E é por trazer criações tão complexas que Bróder! desaponta, por exemplo, ao pintar uma caricatura do empresário de Jaiminho, que surge jogando golfe e bebendo champanhe enquanto conversa com a esposa impossivelmente loira – num retrato tão unidimensional do “homem branco opressor” que, confesso, cheguei a cogitar se tratar de uma sátira, descartando a idéia por perceber que ela rivalizaria com o tom realista da narrativa. Da mesma maneira, a catarse entre os personagens de Blat e Aílton Graça, no terceiro ato, soa abrupta e pouco convincente, já que o filme não havia plantado o terreno para que ela ocorresse. Finalmente, o plano em que Haagensen parece flutuar morro abaixo por estar atormentado pela discussão que tivera com a ex representa uma escolha infeliz de Jeferson De, já que, embora suas intenções tenham ficado claras, a idéia é executada de maneira trôpega, chamando excessivamente a atenção sobre si mesma.
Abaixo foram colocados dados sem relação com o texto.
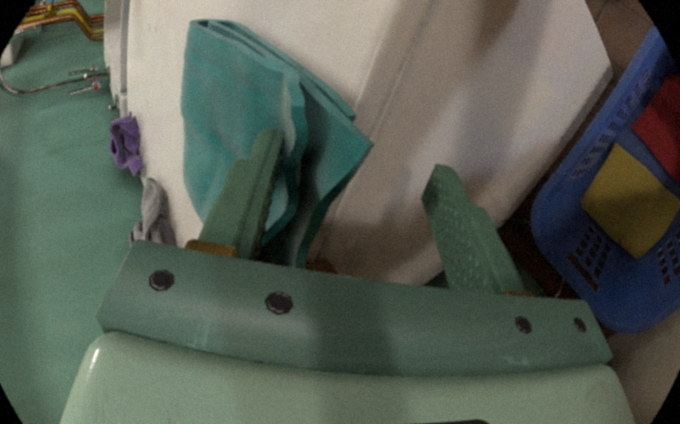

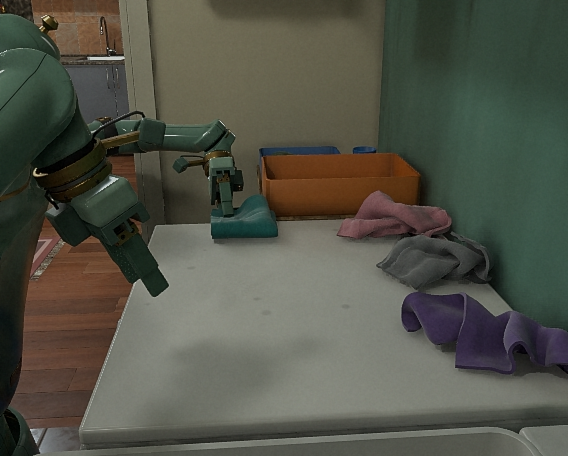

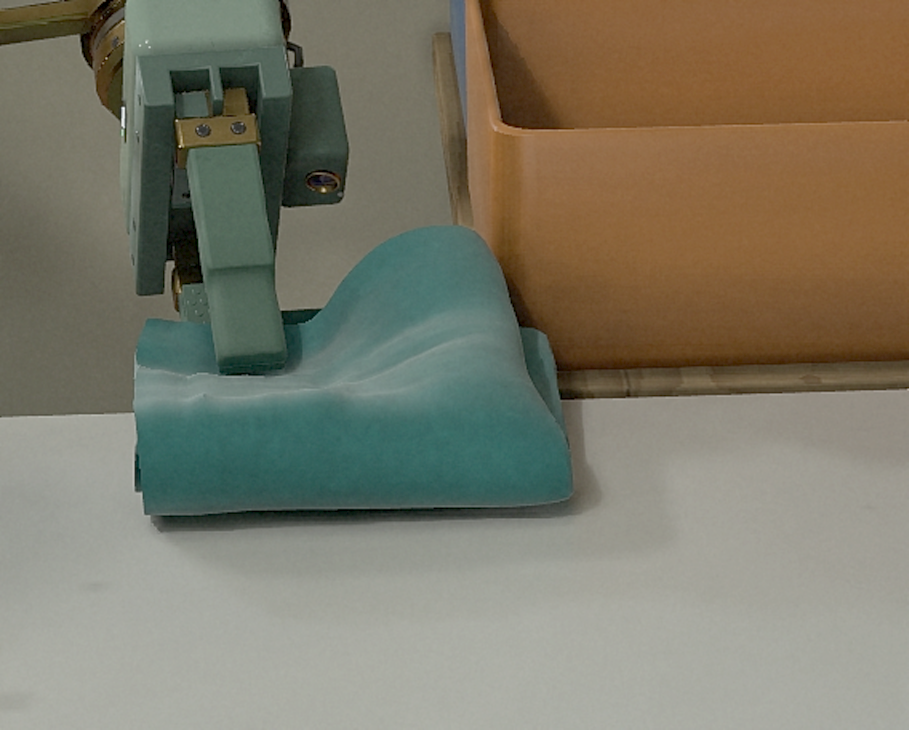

A boa notícia é que estes tropeços pontuais do cineasta se destacam não por serem comuns, mas por destoarem da eficácia do restante do longa, que realmente leva o espectador a conhecer e a se importar profundamente com aquelas pessoas, compreendendo o sentimento comunal que permeia suas relações e torcendo, assim, para que Marcu possa finalmente se desprender de sua amargura, desanuviar o rosto e sorrir enquanto aproveita a feijoada ao lado de sua adorável família.
Observação: A recorrência do número 23 durante a projeção desperta a curiosidade. Como já vi 45 filmes durante o Festival, acabei ficando na dúvida sobre ter ouvido um dos personagens citando o versículo que diz “O Senhor é meu pastor e nada me faltará” – mas caso isto realmente ocorra em Bróder!, a charada começa a ser explicada, já que este é o Salmo 23 da Bíblia.
Observação: esta crítica foi originalmente publicada como parte da cobertura do Festival do Rio 2010.